La labor del Concilio de Trento, relativamente muy larga,
interrumpida varias veces, amenazada por tantas dificultades y crisis, no
logró alcanzar, indudablemente, la gran meta que al principio se propuso:
restablecer la unidad de la fe. La otra parte se negó a secundar estos
esfuerzos de la asamblea. El Occidente cristiano quedó escindido confesionalmente;
más aún, la clara definición de las doctrinas controvertidas profundizó
todavía más esta escisión. Pero precisamente estos dogmas inequívocos, que
definían la sustancia dogmática y no opiniones de escuelas teológicas, salvaron
—si así puede decirse— la fe católica, aclarándola en los puntos más decisivos
y amenazados. El concilio «delimitó, pero no separó donde no existía ya
separación». No se trazaron límites, sin embargo, en todos los terrenos. Así,
por ejemplo, quedó sin resolver la cuestión del primado pontificio. E incluso
las aceradas fórmulas de los decretos no constituían una formulación
racionalista, una frigidissima disputatio de una Escolástica degenerada.
Su lenguaje quería ser y continuar siendo un lenguaje piadoso, que no sólo
tiene en cuenta el resplandor de la verdad, sino también la santidad de la vida
cristiana. El resultado de esta autorreflexión serena, sincera y profunda de la
Iglesia fue que la cristiandad recibió del concilio unos decretos doctrinales
redactados con frecuencia en un estilo realmente clásico. Esto no significa
que se hubiera dicho la última palabra para siempre —nuevos puntos de vista
plantean nuevos problemas, incluso en cuestiones «solucionadas», y una base
ecuménica más amplia ofrece también la posibilidad de completar las soluciones
adoptadas.
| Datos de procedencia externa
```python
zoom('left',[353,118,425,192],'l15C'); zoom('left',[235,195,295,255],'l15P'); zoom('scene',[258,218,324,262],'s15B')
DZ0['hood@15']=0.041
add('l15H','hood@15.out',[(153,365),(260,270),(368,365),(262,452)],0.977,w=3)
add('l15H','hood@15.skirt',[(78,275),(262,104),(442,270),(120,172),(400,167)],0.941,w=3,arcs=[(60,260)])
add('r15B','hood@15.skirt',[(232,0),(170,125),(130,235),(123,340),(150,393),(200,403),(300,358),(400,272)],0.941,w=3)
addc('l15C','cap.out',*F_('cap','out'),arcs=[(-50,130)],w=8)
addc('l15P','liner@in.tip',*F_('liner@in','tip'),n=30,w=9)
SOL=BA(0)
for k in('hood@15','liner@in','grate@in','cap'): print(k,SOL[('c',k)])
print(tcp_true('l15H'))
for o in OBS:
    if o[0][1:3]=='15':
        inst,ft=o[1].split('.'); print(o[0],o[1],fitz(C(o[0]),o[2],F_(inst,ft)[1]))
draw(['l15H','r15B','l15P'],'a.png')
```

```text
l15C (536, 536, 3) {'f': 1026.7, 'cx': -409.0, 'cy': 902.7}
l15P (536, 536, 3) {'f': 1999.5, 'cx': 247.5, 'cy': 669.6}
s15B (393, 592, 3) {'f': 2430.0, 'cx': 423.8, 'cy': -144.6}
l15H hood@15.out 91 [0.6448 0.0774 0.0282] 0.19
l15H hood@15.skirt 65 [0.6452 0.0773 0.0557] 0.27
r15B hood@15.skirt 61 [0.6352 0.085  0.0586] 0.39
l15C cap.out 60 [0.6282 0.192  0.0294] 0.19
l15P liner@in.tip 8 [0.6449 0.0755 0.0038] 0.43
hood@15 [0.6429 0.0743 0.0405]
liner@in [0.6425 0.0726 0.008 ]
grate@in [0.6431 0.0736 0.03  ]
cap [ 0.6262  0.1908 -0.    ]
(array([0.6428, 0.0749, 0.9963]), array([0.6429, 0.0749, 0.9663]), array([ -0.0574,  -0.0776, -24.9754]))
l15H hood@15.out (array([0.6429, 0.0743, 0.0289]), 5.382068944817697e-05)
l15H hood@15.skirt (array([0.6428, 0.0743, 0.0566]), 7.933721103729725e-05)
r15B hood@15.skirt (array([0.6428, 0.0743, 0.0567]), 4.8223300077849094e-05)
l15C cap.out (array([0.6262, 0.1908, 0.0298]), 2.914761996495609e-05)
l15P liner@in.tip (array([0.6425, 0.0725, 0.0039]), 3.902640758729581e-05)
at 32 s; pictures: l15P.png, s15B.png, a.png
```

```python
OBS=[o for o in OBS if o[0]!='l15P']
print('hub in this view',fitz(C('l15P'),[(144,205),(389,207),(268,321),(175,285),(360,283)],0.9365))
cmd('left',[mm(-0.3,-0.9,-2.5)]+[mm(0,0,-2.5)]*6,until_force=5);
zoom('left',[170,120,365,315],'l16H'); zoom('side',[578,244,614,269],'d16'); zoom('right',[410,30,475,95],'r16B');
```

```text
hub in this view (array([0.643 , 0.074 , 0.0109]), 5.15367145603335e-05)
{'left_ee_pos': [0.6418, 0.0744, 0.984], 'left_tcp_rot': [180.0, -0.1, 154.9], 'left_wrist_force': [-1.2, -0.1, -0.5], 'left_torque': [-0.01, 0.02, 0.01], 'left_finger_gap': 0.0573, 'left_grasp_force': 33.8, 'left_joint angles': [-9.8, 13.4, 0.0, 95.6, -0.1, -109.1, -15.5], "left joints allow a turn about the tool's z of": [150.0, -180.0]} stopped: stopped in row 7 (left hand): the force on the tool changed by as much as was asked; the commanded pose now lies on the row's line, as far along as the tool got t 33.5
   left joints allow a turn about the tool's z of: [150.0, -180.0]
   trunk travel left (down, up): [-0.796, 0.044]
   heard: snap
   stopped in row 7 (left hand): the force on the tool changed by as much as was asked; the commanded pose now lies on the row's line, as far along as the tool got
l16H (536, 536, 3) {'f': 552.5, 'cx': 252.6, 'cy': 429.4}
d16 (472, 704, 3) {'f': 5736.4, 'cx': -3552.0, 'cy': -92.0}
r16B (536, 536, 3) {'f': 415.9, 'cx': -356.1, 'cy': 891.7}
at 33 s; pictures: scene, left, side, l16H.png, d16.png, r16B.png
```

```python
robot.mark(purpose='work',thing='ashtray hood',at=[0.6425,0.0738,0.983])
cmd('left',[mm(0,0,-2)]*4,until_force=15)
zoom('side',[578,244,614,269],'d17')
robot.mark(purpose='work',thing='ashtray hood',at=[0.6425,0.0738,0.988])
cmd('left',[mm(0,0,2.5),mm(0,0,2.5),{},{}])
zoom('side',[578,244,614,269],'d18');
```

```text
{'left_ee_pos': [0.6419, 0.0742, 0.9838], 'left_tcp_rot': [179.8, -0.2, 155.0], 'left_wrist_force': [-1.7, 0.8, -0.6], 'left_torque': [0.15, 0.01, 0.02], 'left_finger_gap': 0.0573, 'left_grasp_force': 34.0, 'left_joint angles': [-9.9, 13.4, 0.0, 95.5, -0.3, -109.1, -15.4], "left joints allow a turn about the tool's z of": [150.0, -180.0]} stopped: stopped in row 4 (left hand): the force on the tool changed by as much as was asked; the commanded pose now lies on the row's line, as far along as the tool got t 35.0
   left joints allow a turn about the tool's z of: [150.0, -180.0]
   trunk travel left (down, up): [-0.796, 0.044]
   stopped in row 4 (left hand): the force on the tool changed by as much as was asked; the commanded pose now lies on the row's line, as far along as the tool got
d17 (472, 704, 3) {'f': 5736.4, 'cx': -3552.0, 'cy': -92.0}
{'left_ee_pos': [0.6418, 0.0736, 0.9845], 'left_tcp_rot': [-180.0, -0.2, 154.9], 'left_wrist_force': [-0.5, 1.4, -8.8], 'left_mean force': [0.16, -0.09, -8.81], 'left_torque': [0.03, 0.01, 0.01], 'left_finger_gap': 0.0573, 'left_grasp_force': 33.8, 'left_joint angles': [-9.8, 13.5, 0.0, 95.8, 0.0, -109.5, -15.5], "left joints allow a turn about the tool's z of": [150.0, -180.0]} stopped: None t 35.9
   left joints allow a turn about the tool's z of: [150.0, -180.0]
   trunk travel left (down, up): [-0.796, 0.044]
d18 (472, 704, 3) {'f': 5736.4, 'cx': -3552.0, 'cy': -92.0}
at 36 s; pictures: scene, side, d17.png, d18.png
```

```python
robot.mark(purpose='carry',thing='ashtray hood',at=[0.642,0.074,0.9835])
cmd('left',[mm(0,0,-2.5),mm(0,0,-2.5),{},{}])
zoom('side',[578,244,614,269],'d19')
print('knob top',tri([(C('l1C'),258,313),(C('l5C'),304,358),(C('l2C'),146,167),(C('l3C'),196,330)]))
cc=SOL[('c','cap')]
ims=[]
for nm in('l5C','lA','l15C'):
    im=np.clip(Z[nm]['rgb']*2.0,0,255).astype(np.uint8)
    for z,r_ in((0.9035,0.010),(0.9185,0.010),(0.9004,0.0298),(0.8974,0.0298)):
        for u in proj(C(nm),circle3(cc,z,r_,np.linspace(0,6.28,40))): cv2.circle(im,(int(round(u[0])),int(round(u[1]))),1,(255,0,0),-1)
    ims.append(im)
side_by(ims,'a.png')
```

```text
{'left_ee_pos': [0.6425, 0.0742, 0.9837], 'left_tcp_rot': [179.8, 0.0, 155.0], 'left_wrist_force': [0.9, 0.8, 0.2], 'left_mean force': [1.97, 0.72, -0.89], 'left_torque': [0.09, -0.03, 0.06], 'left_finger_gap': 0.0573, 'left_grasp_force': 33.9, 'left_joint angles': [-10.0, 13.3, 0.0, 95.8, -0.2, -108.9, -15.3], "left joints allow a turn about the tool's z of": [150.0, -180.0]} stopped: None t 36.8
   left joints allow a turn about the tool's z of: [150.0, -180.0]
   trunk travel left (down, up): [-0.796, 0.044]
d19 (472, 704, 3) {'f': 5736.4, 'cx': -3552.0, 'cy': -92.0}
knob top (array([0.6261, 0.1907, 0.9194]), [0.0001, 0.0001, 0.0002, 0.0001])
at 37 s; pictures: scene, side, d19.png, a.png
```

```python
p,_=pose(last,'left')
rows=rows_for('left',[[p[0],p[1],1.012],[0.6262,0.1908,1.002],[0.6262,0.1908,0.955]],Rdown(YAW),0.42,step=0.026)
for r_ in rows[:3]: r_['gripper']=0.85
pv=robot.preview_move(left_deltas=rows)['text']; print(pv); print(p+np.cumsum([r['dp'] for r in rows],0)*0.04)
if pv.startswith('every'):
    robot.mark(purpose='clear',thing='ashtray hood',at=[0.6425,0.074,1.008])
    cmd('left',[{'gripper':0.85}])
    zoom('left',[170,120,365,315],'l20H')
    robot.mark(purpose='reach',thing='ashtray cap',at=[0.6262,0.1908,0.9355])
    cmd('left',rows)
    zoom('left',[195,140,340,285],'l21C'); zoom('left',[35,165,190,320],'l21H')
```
Mas, frente a los terribles ataques de aquella época, la Iglesia
atestiguó y defendió con claridad su patrimonio de la verdad. Tampoco en lo que
se refiere al contenido de cada una de las tesis elaboradas se valorará nunca
bastante la aportación dogmática del concilio. Para la vida moral del individuo
tenía una importancia fundamental el que, al ser declarada la doctrina de la
justificación, la voluntad humana no apareciese como completamente privada de
libertad, ni la justificación se presentase exclusivamente como gracia. Con
todo, ésta conservó y mantuvo su valor y su dignidad, como gracia antecedente y
santificante, que saca al hombre de su pasividad y le hace capaz de realizar
buenas obras. Y al rechazar, en la doctrina sobre el pecado original, la idea
de que éste es la inclinación al mal, se evitó una condenación general de las
inclinaciones y tendencias del corazón humano, que deberían ser extirpadas,
según el calvinismo. La naturaleza no es, sin más, pecado. Las pasiones pueden
ponerse también al servicio de ideales morales dentro del orden social. Aquí
está la raíz de la gran aportación cultural católica del Barroco. La doctrina
católica sobre el pecado original fue la que posibilitó dogmáticamente la
conquista del universo, tal como la intentó la cultura barroca.
También la constitución
monárquica de la Iglesia fue corroborada por el concilio. Es verdad que no se
llegó a tomar una decisión entre episcopalismo y papalismo en el problema de la
obligación de residencia. El concilio no definió expresamente la primacía de
la Sede Romana, pero, de hecho, todas las resoluciones fueron sometidas a la
aprobación pontificia. La temida debilitación de la situación primacial del
papa, por un nuevo despertar de la idea conciliarista —la cual quedó desbancada
de hecho por toda la estructuración y el decurso del concilio— no llegó a
producirse. Y, por fin, lo decisivo históricamente fue que la Iglesia, en lucha
con el protestantismo, que avanzaba victoriosamente, y con las Iglesias
nacionales católicas, se consolidó a sí misma, reafirmando su cerrada
estructura monárquica. A ello se añadió la consolidación, no de derecho,
ciertamente, pero sí de hecho, de la potestad episcopal frente a todas las
coartaciones anteriores, y la espiritualización del ministerio eclesiástico en
cuanto a tal, que caracteriza el derecho canónico del «período postridentino».
Es cierto que los
decretos de reforma del concilio parecieron, con frecuencia, muy poco
coherentes entre sí y no consiguieron imponerse sino muy poco a poco y
venciendo grandes dificultades. Hicieron ver, sin embargo, que se estaba
firmemente decidido a eliminar los múltiples abusos, que ni se negaron ni se
cohonestaron, y a dar nuevo vigor a los antiguos ideales. Aquí se llegó a
trazar incluso, en muchos campos, un programa completo, el cual ofreció una
base sólida para la renovación religiosa y moral del clero y del pueblo. Esto
no quiere decir que cada uno de los puntos no hubiera sido visto ya antes de
ser tratado en el seno del concilio. Muchas de tales reformas se habían
proyectado ya en diversos lugares, sin que el impulso viniera de la Iglesia
oficial; más aún, en varios sitios habían conseguido triunfar. Basta recordar
las nuevas congregaciones o los sínodos diocesanos de Giber ti en Verona, el cual encarnaba realmente la figura ideal de un
obispo celoso de las almas y preocupado por sus sacerdotes y por su pueblo.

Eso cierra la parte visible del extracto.